Raniere Sabará
Durante essa longa jornada no mundo que damos o significado de vida, venho refletindo sobre os lugares e como eles nos trazem o sentimento de pertencimento ou desnivelamento da construção do nosso “eu”.
Pela parteira de meu ventre, crio vida e a casa se torna o primeiro espaço onde me coloco no mundo. Um lugar no qual chamo de lar por meio de um simbolismo afetuoso. Nas brincadeiras de infância, nos cheiros peculiares dos moveis e alimentos, no encontro dos pés com a terra que se espalha no quintal entre as bananeiras e jabuticabeiras, nasce um olhar inquieto e aventureiro, como uma criança que desbrava o universo na imaginação.
Começo a entender a textura dos objetos. Minha atenção se concentra em cada detalhe de nomes, olhares e gesticulações dos grandes sábios sobre os ensinamentos que a vida pode nos oferecer. E como a vida nos oferece… nos oferece tanto, que dentro desses encontros, sentimos os desencontros.
São desencontros não porque quiséssemos que assim fosse, mas porque os ensinamentos dos nossos sábios já não fazem tanto sentido em meio a construção do “eu”.
O olhar inquieto que queria desbravar o universo, sai da imaginação e, no mundo real, desmitifico todas as sensações e posições ideológicas.
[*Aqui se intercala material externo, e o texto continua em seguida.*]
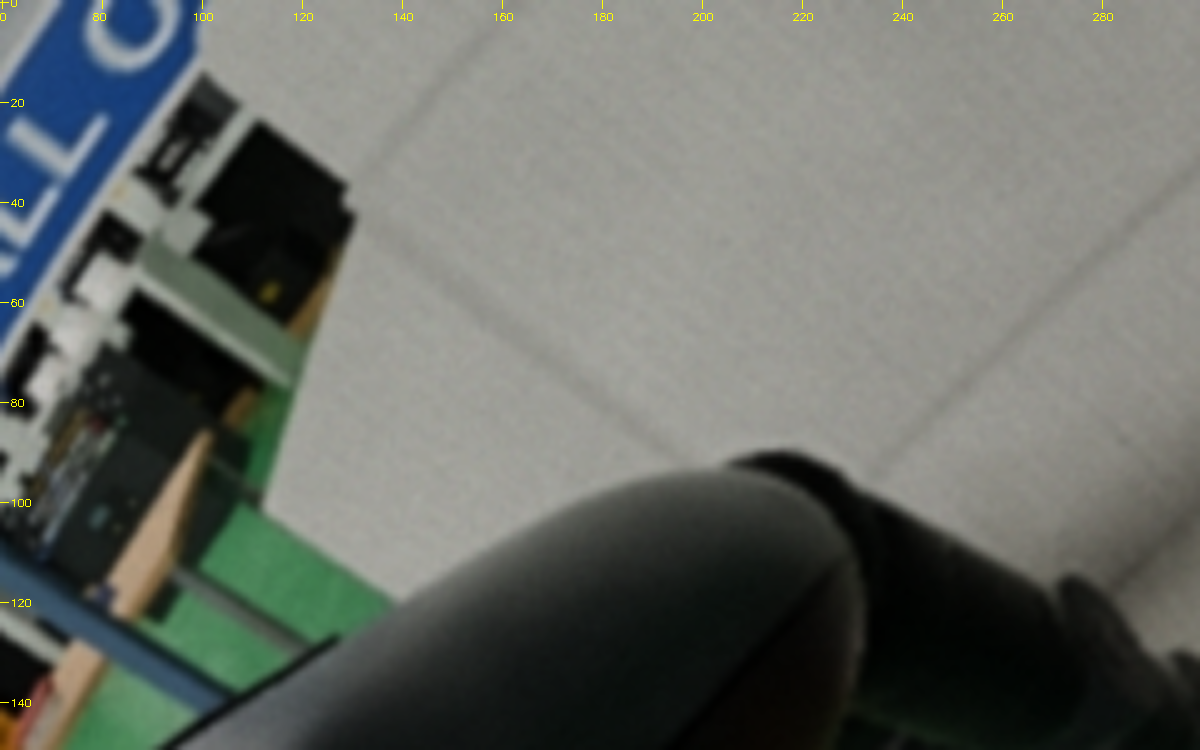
Como feito nesse papel em branco, ao transcender e reinventar a cultura de meu povo, crio um universo infinito de significados. (Re) significar.
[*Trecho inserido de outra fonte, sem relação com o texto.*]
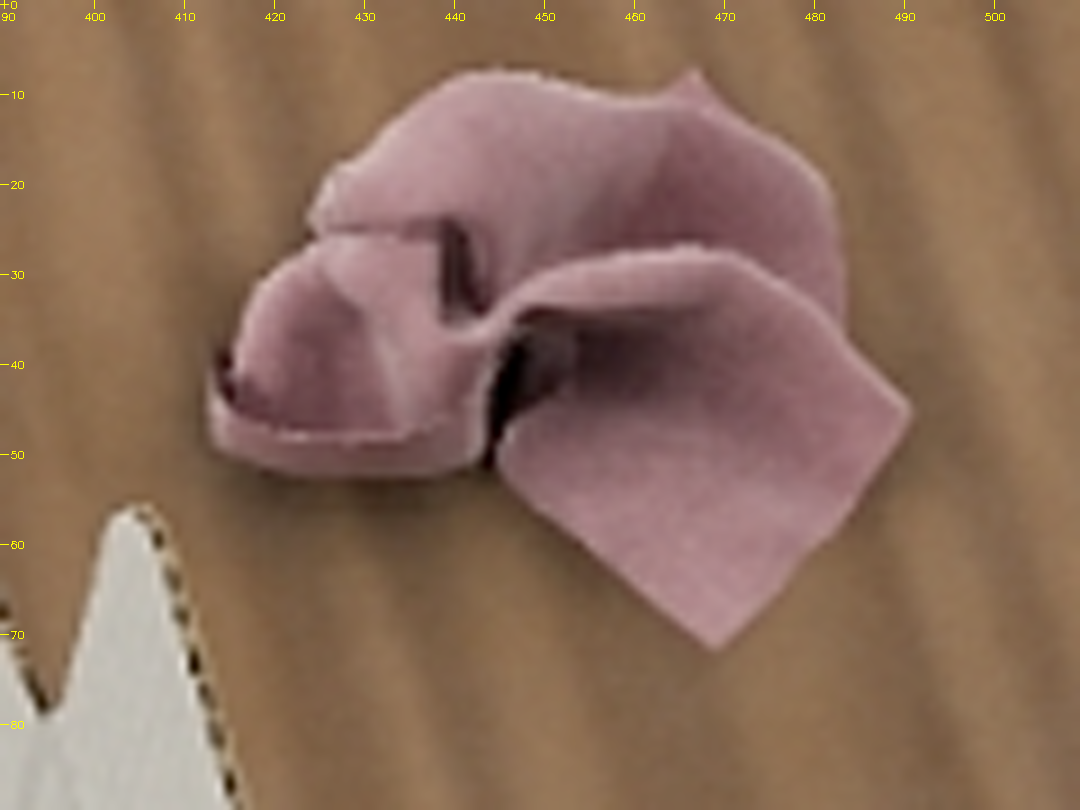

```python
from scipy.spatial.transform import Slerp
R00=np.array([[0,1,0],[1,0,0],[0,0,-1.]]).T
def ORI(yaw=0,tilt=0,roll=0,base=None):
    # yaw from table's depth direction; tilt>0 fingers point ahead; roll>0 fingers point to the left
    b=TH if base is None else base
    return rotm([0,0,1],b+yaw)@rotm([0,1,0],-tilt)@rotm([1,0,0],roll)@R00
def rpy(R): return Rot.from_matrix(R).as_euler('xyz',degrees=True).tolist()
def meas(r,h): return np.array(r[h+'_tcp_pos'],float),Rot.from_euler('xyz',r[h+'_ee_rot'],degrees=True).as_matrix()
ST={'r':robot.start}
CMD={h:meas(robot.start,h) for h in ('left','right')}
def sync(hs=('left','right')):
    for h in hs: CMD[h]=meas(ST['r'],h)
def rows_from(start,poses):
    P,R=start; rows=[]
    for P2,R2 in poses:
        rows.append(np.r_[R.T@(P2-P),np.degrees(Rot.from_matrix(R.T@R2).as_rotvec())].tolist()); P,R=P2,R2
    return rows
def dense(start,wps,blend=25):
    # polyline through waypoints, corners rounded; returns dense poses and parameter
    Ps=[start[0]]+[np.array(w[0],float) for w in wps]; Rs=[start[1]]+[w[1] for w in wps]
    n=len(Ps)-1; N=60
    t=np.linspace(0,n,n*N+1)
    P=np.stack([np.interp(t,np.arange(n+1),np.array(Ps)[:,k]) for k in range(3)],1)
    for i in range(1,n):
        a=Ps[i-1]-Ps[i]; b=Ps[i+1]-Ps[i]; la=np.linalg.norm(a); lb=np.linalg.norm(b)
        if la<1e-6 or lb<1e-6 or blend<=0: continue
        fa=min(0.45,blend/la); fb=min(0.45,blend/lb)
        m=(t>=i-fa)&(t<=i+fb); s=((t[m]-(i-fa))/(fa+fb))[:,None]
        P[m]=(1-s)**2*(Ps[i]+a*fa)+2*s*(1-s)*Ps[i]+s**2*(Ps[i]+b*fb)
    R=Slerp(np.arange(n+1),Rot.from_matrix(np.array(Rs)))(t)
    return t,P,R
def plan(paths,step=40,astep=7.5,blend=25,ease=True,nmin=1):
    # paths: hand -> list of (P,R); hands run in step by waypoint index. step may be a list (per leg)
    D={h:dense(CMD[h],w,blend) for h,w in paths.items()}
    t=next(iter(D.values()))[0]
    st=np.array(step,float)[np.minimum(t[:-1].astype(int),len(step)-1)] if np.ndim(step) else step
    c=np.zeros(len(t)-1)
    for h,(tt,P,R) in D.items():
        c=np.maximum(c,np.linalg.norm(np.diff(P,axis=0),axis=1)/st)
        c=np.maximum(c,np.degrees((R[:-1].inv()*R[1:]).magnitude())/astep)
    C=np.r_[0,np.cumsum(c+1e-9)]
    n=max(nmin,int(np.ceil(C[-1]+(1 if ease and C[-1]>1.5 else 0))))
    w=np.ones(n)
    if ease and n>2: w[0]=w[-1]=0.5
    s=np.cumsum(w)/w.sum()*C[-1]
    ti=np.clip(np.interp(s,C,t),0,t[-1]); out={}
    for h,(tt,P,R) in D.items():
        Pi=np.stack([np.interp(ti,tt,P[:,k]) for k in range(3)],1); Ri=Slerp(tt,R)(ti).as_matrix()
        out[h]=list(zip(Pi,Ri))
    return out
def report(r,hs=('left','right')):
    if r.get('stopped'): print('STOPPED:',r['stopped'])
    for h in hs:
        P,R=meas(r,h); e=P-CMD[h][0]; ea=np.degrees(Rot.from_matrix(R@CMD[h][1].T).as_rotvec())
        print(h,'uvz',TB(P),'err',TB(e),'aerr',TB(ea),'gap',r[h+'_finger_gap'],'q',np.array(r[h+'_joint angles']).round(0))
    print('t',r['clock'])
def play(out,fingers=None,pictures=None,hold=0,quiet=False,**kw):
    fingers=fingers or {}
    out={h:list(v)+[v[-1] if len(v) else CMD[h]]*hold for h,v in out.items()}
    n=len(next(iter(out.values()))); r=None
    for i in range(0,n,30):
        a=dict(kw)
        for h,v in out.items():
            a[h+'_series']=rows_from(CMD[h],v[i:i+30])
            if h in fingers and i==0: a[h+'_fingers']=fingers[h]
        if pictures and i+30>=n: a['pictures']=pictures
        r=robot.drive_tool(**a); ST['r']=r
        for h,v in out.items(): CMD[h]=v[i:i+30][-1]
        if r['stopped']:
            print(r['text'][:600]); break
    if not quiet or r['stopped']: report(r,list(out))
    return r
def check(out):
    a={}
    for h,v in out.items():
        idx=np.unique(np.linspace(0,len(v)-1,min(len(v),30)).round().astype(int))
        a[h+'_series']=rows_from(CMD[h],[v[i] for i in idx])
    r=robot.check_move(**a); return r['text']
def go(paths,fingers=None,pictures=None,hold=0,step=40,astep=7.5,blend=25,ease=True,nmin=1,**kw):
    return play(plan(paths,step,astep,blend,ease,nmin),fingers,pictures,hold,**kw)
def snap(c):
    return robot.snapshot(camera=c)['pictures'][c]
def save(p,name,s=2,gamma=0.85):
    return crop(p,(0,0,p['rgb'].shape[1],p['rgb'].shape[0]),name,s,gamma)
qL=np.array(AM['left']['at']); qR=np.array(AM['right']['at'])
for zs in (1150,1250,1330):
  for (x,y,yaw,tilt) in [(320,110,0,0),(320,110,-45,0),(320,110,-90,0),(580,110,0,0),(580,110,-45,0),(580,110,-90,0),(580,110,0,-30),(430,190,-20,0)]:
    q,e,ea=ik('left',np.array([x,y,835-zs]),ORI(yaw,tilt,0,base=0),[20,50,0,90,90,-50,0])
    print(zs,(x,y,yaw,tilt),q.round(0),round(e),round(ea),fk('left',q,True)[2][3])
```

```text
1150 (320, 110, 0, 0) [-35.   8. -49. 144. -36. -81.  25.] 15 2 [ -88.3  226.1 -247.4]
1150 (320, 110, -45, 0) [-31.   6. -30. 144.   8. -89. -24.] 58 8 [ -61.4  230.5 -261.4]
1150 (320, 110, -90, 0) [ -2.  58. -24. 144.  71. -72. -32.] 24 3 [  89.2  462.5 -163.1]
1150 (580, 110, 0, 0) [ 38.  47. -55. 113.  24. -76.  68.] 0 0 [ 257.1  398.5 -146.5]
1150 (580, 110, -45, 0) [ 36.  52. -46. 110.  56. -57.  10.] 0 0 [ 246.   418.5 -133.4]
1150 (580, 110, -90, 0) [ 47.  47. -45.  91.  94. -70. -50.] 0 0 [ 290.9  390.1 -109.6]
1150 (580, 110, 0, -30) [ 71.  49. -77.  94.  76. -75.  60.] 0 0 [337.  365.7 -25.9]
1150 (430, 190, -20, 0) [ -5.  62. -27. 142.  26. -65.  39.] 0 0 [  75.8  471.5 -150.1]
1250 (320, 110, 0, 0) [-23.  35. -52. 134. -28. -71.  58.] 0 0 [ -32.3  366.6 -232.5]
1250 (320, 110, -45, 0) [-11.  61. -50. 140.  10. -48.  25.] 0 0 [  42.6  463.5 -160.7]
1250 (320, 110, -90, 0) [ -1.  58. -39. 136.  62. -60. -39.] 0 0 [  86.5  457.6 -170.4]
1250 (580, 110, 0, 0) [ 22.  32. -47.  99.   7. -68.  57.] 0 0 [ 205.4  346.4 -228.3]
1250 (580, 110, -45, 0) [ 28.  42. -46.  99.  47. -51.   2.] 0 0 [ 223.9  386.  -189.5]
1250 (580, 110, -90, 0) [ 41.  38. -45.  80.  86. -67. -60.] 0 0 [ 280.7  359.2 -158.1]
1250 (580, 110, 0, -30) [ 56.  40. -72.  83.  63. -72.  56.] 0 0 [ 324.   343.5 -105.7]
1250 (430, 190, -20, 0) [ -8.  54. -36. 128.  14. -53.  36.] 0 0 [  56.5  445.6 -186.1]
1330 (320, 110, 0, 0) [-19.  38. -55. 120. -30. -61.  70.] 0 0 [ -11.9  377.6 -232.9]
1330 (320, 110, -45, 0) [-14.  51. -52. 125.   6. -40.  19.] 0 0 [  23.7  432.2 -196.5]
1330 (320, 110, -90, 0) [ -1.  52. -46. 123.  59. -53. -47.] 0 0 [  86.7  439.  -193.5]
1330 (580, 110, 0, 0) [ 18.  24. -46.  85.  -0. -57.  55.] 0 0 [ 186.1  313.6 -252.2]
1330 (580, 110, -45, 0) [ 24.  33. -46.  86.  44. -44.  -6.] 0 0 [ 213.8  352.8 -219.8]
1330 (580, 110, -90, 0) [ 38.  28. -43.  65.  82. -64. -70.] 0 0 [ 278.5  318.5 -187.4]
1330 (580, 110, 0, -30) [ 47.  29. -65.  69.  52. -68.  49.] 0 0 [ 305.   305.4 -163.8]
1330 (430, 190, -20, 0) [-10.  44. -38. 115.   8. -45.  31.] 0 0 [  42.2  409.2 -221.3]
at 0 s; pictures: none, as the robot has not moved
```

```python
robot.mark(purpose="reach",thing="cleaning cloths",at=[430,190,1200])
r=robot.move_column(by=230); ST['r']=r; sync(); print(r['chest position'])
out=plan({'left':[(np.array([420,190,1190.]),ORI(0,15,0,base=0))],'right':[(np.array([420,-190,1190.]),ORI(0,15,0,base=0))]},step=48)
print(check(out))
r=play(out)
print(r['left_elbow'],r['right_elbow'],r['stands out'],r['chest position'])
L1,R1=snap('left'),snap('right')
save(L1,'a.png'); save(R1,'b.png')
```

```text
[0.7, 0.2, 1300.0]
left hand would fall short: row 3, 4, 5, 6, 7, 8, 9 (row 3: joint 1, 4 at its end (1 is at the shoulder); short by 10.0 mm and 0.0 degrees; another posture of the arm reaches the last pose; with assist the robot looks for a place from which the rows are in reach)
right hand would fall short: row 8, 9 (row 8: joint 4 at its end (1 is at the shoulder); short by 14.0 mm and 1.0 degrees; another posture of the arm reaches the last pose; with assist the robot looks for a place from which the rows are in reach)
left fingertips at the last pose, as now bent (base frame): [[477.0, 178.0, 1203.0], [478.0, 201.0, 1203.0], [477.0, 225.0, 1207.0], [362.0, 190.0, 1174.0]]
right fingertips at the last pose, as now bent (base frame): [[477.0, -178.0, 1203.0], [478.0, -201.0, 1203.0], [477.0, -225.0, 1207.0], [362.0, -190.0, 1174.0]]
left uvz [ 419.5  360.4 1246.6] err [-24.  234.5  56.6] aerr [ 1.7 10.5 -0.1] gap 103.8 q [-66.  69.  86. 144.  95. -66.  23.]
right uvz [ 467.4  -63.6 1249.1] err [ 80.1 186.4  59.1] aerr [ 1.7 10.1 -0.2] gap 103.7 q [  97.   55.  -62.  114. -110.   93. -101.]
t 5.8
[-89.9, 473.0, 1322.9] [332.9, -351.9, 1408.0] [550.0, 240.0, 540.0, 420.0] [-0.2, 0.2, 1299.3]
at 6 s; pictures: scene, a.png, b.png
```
A casa de minha infância, que me fez sentir o que de fato é o pertencimento, agora se transforma nos espaços que me trazem uma leveza e alegria, como as cócegas me feitas na infância. Nessa casa, me feitiço de tudo aquilo que um dia me neguei a viver.
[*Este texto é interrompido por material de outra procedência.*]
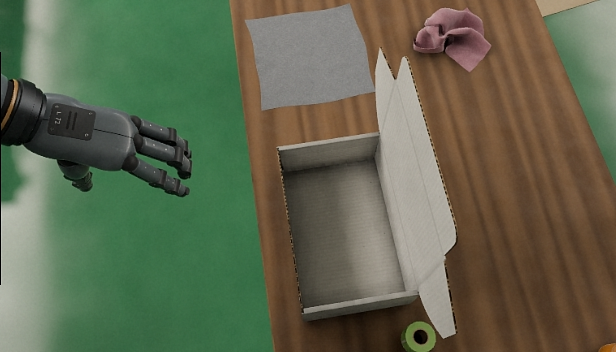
O som dos instrumentos que na infância tiravam meus pés do chão, agora se firmam no toque da percussão e do violão. A minha voz silenciada nos choros, agora se encontra na posição do selvagem que me habita. Nos pelos pelo meu corpo que afloram meus desejos. No âmago de um grito pela autonomia do meu próprio corpo, como na ciranda de todas as mulheres sábias.
A casa de minha infância, que me fez sentir o que de fato é o pertencimento, agora se encontra no silêncio das ruas de pedra que caminho em meio a solidão. Nos cadeados que se abrem do romantismo que me habita em meio as paixões libertárias. Do copo que se enche naquela cadeira de bar em meio a tantas risadas. Nos calorosos saraus, manifestações e debates que enchem de lágrimas os olhos que me pertencem.
Esse tal “agora” … Em meio a tantas aventuras que me fizeram reencontrar aquela criança que cultivava o sentido da vida ao contar as minúsculas estrelas no céu, digo: não que a casa de minha infância tenha perdido o pertencimento que me habita, mas, nesse novo lugar que chamo de lar, a criança que reencontrei, ressignificou o ato simbólico do que é ser mulher.